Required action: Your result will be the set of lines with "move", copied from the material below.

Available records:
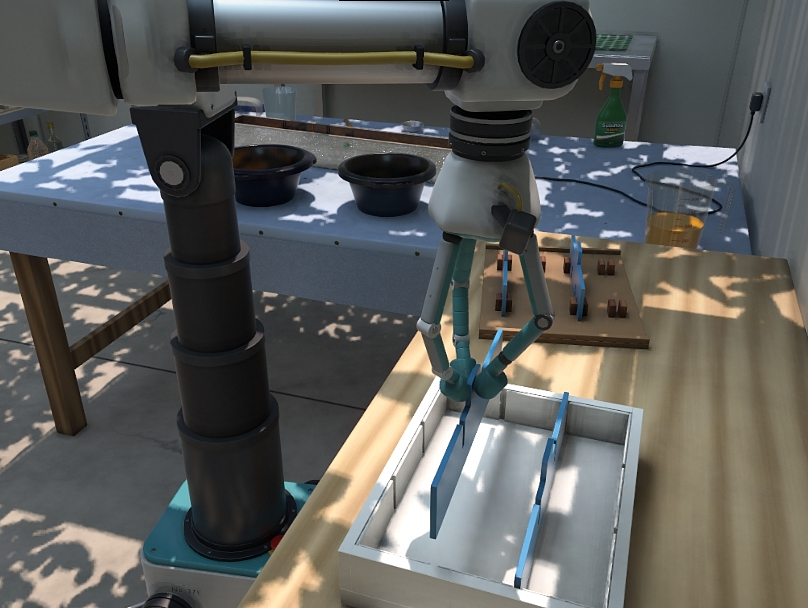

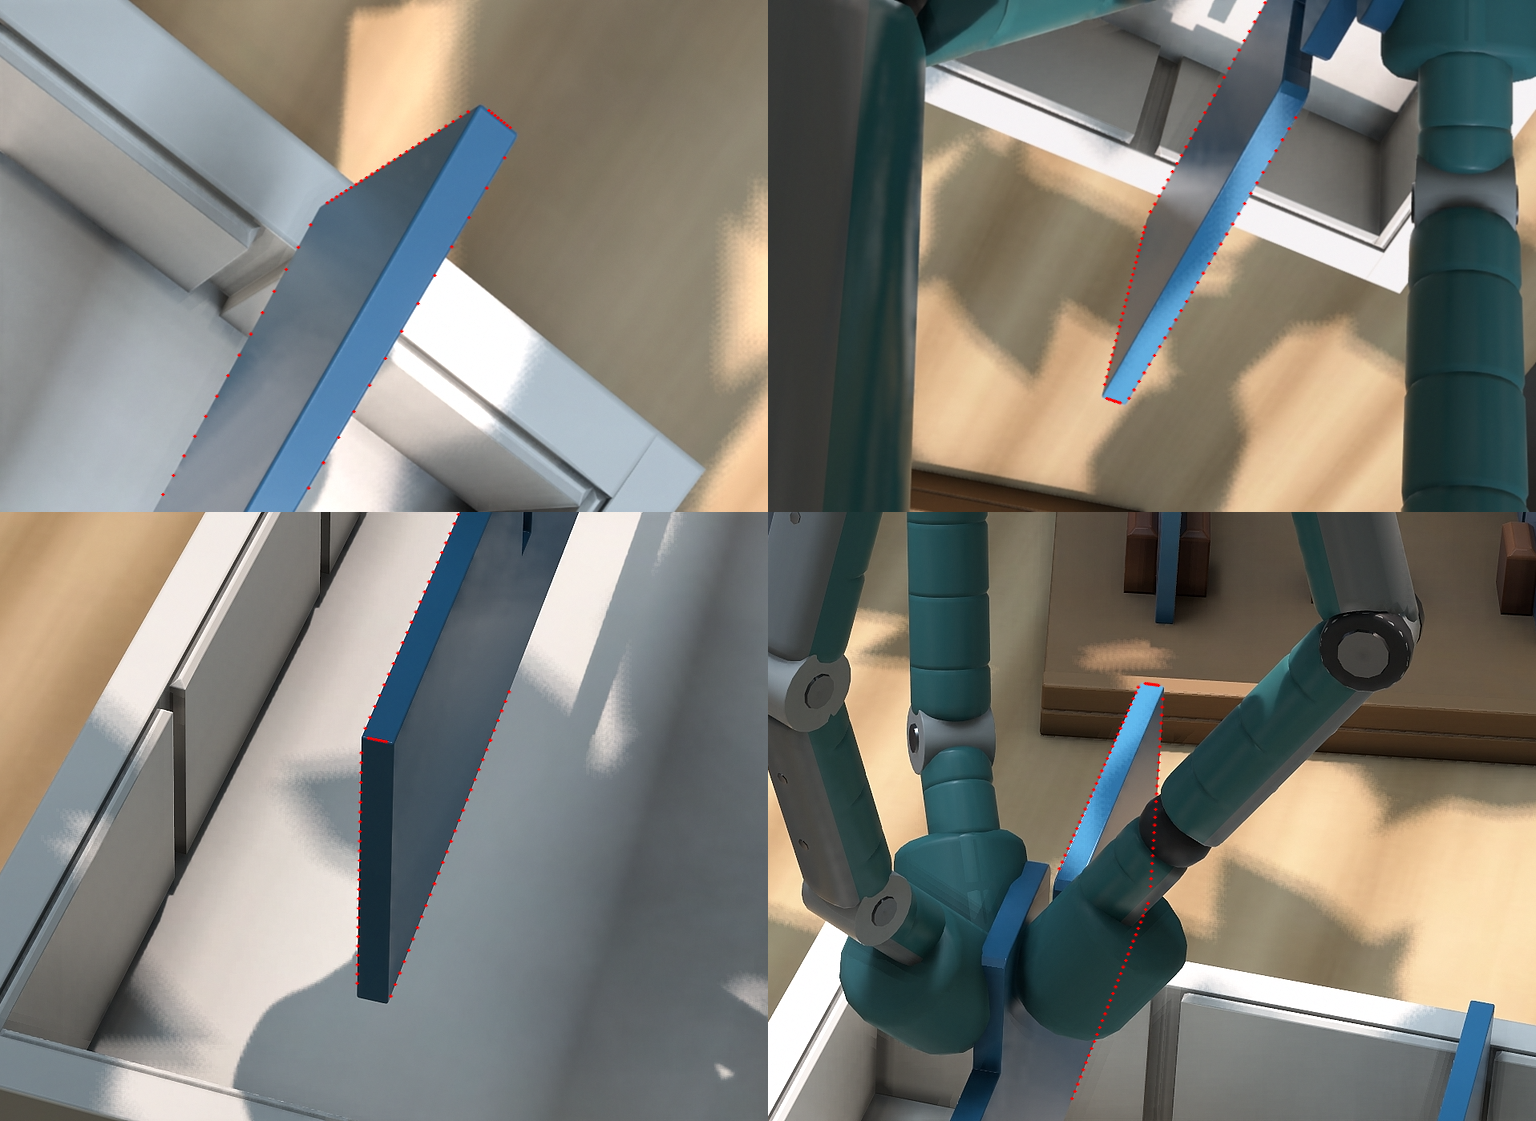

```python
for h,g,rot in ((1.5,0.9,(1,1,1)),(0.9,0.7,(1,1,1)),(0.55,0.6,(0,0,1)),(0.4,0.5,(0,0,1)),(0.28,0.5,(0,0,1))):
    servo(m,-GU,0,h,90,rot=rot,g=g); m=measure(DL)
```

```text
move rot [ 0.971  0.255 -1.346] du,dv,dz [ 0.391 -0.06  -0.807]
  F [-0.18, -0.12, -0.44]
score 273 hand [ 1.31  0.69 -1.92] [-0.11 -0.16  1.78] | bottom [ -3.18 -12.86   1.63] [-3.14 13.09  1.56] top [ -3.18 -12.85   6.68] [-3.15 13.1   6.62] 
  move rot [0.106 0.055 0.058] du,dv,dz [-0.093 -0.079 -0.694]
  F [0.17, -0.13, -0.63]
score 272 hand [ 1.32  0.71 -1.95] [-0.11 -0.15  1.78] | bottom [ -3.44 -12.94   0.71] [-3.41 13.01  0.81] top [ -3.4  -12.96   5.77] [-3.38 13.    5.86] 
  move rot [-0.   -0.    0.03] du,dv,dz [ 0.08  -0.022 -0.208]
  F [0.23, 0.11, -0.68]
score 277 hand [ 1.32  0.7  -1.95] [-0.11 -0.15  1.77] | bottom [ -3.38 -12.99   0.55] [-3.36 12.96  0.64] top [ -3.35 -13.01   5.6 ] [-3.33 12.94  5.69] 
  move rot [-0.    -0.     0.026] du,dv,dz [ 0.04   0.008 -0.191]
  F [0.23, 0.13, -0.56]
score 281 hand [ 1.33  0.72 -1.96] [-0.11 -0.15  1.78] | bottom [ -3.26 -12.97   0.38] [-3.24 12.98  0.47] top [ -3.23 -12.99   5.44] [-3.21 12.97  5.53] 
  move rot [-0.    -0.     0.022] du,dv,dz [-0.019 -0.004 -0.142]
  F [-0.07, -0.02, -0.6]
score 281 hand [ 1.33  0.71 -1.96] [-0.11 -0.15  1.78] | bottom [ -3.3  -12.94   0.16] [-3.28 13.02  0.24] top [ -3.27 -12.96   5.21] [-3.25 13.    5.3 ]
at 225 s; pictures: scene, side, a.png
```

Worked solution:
move rot [ 0.971  0.255 -1.346] du,dv,dz [ 0.391 -0.06  -0.807]
  move rot [0.106 0.055 0.058] du,dv,dz [-0.093 -0.079 -0.694]
  move rot [-0.   -0.    0.03] du,dv,dz [ 0.08  -0.022 -0.208]
  move rot [-0.    -0.     0.026] du,dv,dz [ 0.04   0.008 -0.191]
  move rot [-0.    -0.     0.022] du,dv,dz [-0.019 -0.004 -0.142]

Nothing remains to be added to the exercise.